Superior literary journalism.

THE SUSHI ECONOMY

GLOBALIZATION AND THE MAKING OF A MODERN DELICACY

Enterprising Philadelphia Magazine contributor Issenberg pursues the blue-fin tuna around the world—from sea to ship to freezer to airplane to restaurant to plate to palate—and returns with a superb fish story.

In that pursuit, the author ate sushi in 14 countries on five different continents over the course of two years. His principal interests were the trade’s financial workings and the remarkable people who inhabit Sushi World.

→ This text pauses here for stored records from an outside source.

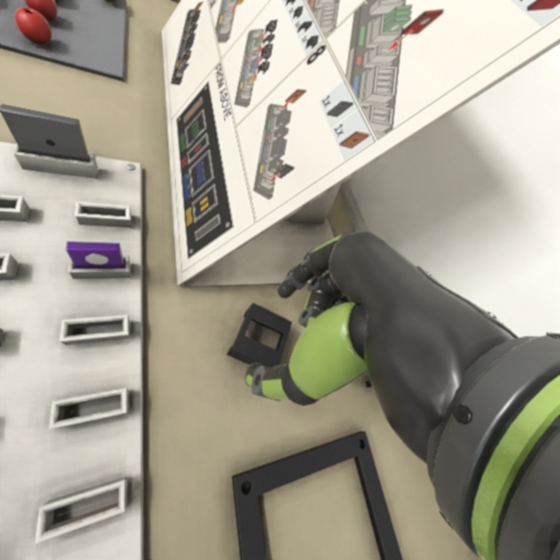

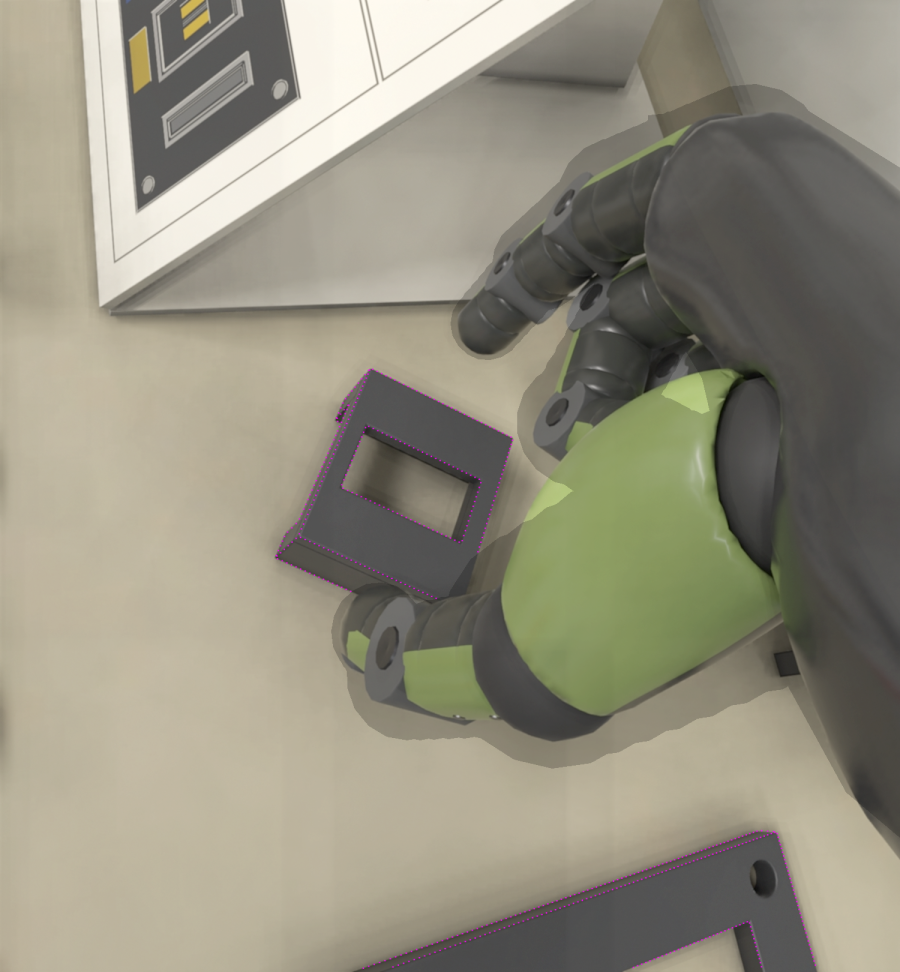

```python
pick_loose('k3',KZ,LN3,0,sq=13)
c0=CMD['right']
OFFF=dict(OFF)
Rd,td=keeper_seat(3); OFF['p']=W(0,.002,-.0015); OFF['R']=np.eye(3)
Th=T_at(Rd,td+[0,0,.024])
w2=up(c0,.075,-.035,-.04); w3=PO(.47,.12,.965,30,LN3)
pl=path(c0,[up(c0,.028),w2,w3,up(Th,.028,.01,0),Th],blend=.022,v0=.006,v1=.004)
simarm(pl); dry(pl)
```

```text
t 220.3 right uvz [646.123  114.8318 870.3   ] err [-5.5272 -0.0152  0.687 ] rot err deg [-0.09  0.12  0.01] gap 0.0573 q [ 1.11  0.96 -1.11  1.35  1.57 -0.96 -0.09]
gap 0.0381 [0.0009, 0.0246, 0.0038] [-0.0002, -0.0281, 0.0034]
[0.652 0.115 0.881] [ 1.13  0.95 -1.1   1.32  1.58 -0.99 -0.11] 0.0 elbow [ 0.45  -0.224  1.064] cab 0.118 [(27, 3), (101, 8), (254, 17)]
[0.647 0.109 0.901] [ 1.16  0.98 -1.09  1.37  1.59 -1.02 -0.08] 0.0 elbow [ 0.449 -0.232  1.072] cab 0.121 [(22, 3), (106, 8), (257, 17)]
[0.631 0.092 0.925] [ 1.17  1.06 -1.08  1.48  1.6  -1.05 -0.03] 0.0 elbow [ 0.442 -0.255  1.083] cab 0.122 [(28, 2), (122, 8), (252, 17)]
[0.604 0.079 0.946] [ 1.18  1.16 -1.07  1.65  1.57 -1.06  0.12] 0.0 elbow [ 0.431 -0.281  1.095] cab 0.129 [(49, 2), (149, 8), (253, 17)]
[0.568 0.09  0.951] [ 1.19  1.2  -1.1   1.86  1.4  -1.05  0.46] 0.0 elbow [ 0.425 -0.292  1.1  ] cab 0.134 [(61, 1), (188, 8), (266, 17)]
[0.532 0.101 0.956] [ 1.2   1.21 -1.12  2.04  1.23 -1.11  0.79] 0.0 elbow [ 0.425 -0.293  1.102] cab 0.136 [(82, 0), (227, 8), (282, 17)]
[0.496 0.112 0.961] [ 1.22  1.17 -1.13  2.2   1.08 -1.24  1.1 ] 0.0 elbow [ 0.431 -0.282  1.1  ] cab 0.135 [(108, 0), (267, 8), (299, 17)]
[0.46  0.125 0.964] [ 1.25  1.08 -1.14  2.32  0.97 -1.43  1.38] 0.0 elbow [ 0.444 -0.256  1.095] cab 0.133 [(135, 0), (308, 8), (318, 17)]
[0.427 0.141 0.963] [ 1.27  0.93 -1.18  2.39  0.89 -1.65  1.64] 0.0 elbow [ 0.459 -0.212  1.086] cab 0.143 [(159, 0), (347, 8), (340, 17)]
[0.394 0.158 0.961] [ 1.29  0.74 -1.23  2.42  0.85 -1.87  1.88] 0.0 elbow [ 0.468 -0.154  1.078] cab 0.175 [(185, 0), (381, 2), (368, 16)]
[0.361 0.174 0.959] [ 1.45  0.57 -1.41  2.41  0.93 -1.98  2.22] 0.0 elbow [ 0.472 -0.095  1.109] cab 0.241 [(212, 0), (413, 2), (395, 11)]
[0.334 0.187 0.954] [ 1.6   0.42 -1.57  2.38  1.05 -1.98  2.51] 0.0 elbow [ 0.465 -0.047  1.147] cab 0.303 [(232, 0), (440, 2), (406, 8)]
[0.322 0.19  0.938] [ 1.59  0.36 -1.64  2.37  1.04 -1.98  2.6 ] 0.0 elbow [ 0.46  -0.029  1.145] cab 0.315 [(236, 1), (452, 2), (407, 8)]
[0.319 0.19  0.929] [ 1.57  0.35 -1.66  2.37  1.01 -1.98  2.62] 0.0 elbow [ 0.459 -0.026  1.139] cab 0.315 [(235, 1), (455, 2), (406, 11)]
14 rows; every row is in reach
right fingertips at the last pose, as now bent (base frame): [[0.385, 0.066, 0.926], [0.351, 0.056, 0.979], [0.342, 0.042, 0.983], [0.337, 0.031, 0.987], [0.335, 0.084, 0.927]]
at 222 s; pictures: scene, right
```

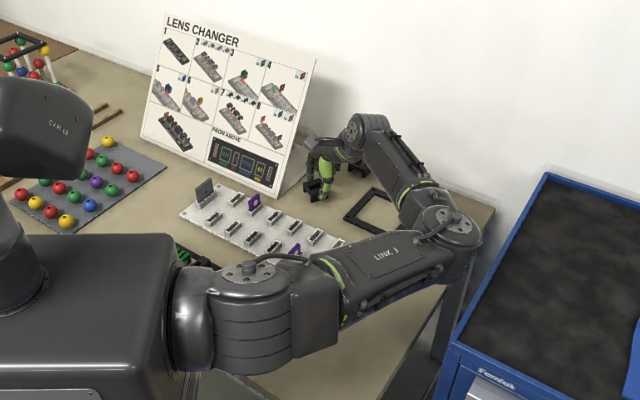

In scenes that prove him a worthy successor to John McPhee, Issenberg has revelatory chats with a wide range of people: Canadian fishermen, Japanese entrepreneurs, Los Angeles restaurateurs, Australian tuna-tossers (there’s actually an annual contest) and Spanish pirate-chasers—yes, piracy is a problem in the sushi industry. The words and experiences of these diverse folks animate nearly every page. The author begins his journey on Prince Edward Island, where initial problems of long-range fish transport (blue-fin do not breed well in captivity) were solved in the 1970s. He then traverses the sushi-eating world looking at various facets of the business. Each visit occasions ruminations on history, culture and fundamental economics. The journey of that piece of tuna on your tongue turns out to be incredibly complex and expensive. Before the sushi boom, blue-fin sometimes went for as little as 11 cents a pound; now a prime specimen can bring as much as $150 per pound, which means a good-sized fish costs $100,000. Issenberg charts the at-first gradual, then rapid growth of an industry that once provided street food to middle-class Japan and now purveys an international delicacy to those who can afford it. He wonders what will happen to supply and demand—and price—when a billion or so Chinese acquire the craving. Sushi bars are already opening there.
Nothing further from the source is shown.